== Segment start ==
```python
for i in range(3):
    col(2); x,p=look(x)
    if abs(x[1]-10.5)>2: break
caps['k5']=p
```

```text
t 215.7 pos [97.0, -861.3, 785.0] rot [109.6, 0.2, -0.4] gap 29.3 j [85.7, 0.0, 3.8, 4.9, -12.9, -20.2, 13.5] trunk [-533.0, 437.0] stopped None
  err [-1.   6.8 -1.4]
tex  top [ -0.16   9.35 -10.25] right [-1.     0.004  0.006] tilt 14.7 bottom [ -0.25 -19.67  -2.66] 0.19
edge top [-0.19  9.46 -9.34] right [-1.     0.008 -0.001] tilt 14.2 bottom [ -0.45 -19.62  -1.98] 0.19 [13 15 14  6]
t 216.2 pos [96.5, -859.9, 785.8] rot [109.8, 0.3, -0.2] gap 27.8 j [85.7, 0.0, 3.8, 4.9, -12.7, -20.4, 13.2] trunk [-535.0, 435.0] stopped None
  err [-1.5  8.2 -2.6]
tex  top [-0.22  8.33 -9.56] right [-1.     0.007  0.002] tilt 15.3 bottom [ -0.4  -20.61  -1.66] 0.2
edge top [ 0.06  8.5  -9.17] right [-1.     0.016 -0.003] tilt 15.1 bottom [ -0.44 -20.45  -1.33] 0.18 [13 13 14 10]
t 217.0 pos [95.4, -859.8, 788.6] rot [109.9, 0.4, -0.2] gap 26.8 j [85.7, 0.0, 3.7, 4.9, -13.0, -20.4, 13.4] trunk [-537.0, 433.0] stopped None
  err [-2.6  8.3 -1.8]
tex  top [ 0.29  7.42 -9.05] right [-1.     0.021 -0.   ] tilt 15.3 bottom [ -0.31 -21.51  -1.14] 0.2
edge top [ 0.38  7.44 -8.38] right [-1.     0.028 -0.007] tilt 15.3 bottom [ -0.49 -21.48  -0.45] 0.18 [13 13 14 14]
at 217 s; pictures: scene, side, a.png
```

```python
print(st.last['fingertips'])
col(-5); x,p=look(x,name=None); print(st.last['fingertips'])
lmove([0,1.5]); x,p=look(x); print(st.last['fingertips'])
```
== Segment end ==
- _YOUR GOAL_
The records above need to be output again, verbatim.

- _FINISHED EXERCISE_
```python
for i in range(3):
    col(2); x,p=look(x)
    if abs(x[1]-10.5)>2: break
caps['k5']=p
```

```text
t 215.7 pos [97.0, -861.3, 785.0] rot [109.6, 0.2, -0.4] gap 29.3 j [85.7, 0.0, 3.8, 4.9, -12.9, -20.2, 13.5] trunk [-533.0, 437.0] stopped None
  err [-1.   6.8 -1.4]
tex  top [ -0.16   9.35 -10.25] right [-1.     0.004  0.006] tilt 14.7 bottom [ -0.25 -19.67  -2.66] 0.19
edge top [-0.19  9.46 -9.34] right [-1.     0.008 -0.001] tilt 14.2 bottom [ -0.45 -19.62  -1.98] 0.19 [13 15 14  6]
t 216.2 pos [96.5, -859.9, 785.8] rot [109.8, 0.3, -0.2] gap 27.8 j [85.7, 0.0, 3.8, 4.9, -12.7, -20.4, 13.2] trunk [-535.0, 435.0] stopped None
  err [-1.5  8.2 -2.6]
tex  top [-0.22  8.33 -9.56] right [-1.     0.007  0.002] tilt 15.3 bottom [ -0.4  -20.61  -1.66] 0.2
edge top [ 0.06  8.5  -9.17] right [-1.     0.016 -0.003] tilt 15.1 bottom [ -0.44 -20.45  -1.33] 0.18 [13 13 14 10]
t 217.0 pos [95.4, -859.8, 788.6] rot [109.9, 0.4, -0.2] gap 26.8 j [85.7, 0.0, 3.7, 4.9, -13.0, -20.4, 13.4] trunk [-537.0, 433.0] stopped None
  err [-2.6  8.3 -1.8]
tex  top [ 0.29  7.42 -9.05] right [-1.     0.021 -0.   ] tilt 15.3 bottom [ -0.31 -21.51  -1.14] 0.2
edge top [ 0.38  7.44 -8.38] right [-1.     0.028 -0.007] tilt 15.3 bottom [ -0.49 -21.48  -0.45] 0.18 [13 13 14 14]
at 217 s; pictures: scene, side, a.png
```

```python
print(st.last['fingertips'])
col(-5); x,p=look(x,name=None); print(st.last['fingertips'])
lmove([0,1.5]); x,p=look(x); print(st.last['fingertips'])
```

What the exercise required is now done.